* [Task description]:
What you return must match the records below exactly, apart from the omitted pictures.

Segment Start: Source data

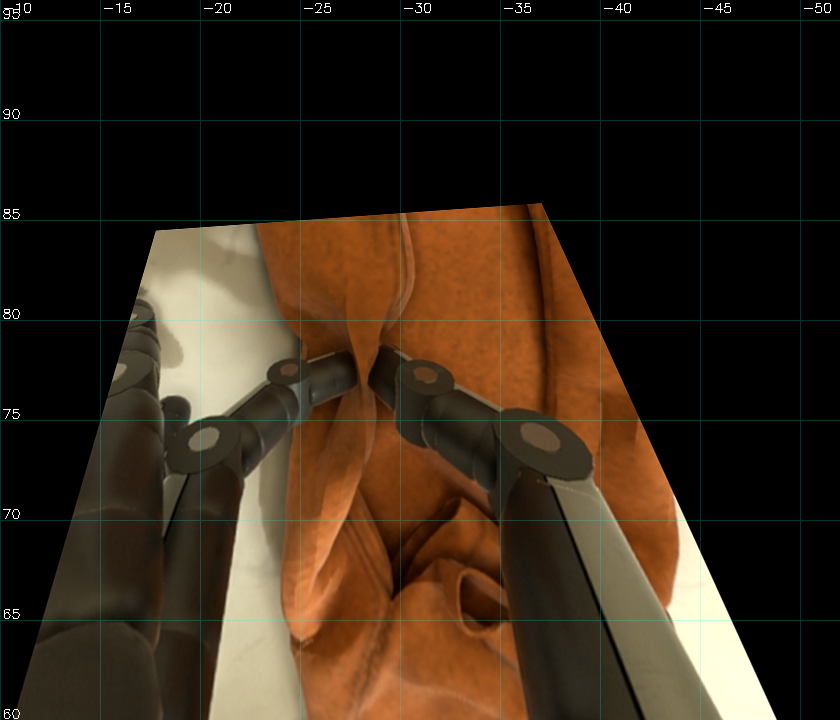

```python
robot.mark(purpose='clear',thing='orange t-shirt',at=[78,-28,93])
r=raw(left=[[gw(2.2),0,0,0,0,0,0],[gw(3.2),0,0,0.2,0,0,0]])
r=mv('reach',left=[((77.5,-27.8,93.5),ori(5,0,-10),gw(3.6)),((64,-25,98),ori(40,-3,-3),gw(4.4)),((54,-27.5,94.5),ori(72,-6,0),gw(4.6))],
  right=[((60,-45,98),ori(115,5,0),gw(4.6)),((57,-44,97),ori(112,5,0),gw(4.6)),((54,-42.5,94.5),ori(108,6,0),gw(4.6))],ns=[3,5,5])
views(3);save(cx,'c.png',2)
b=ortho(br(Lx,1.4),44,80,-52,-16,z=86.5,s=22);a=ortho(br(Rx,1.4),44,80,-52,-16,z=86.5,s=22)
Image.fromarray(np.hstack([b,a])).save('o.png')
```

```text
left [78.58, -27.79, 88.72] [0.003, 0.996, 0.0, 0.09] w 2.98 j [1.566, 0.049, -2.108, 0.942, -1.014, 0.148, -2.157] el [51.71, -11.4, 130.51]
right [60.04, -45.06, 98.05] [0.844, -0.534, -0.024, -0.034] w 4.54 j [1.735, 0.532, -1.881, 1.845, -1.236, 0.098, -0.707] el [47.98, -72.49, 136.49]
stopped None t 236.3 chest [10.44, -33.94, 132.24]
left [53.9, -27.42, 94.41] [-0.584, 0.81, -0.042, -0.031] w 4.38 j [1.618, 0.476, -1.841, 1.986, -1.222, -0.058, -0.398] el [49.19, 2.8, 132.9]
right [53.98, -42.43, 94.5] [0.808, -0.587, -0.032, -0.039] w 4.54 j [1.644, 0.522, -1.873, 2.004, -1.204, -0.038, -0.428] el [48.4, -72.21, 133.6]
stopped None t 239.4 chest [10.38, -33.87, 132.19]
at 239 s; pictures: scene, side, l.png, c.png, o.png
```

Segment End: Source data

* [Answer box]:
```python
robot.mark(purpose='clear',thing='orange t-shirt',at=[78,-28,93])
r=raw(left=[[gw(2.2),0,0,0,0,0,0],[gw(3.2),0,0,0.2,0,0,0]])
r=mv('reach',left=[((77.5,-27.8,93.5),ori(5,0,-10),gw(3.6)),((64,-25,98),ori(40,-3,-3),gw(4.4)),((54,-27.5,94.5),ori(72,-6,0),gw(4.6))],
  right=[((60,-45,98),ori(115,5,0),gw(4.6)),((57,-44,97),ori(112,5,0),gw(4.6)),((54,-42.5,94.5),ori(108,6,0),gw(4.6))],ns=[3,5,5])
views(3);save(cx,'c.png',2)
b=ortho(br(Lx,1.4),44,80,-52,-16,z=86.5,s=22);a=ortho(br(Rx,1.4),44,80,-52,-16,z=86.5,s=22)
Image.fromarray(np.hstack([b,a])).save('o.png')
```

```text
left [78.58, -27.79, 88.72] [0.003, 0.996, 0.0, 0.09] w 2.98 j [1.566, 0.049, -2.108, 0.942, -1.014, 0.148, -2.157] el [51.71, -11.4, 130.51]
right [60.04, -45.06, 98.05] [0.844, -0.534, -0.024, -0.034] w 4.54 j [1.735, 0.532, -1.881, 1.845, -1.236, 0.098, -0.707] el [47.98, -72.49, 136.49]
stopped None t 236.3 chest [10.44, -33.94, 132.24]
left [53.9, -27.42, 94.41] [-0.584, 0.81, -0.042, -0.031] w 4.38 j [1.618, 0.476, -1.841, 1.986, -1.222, -0.058, -0.398] el [49.19, 2.8, 132.9]
right [53.98, -42.43, 94.5] [0.808, -0.587, -0.032, -0.039] w 4.54 j [1.644, 0.522, -1.873, 2.004, -1.204, -0.038, -0.428] el [48.4, -72.21, 133.6]
stopped None t 239.4 chest [10.38, -33.87, 132.19]
at 239 s; pictures: scene, side, l.png, c.png, o.png
```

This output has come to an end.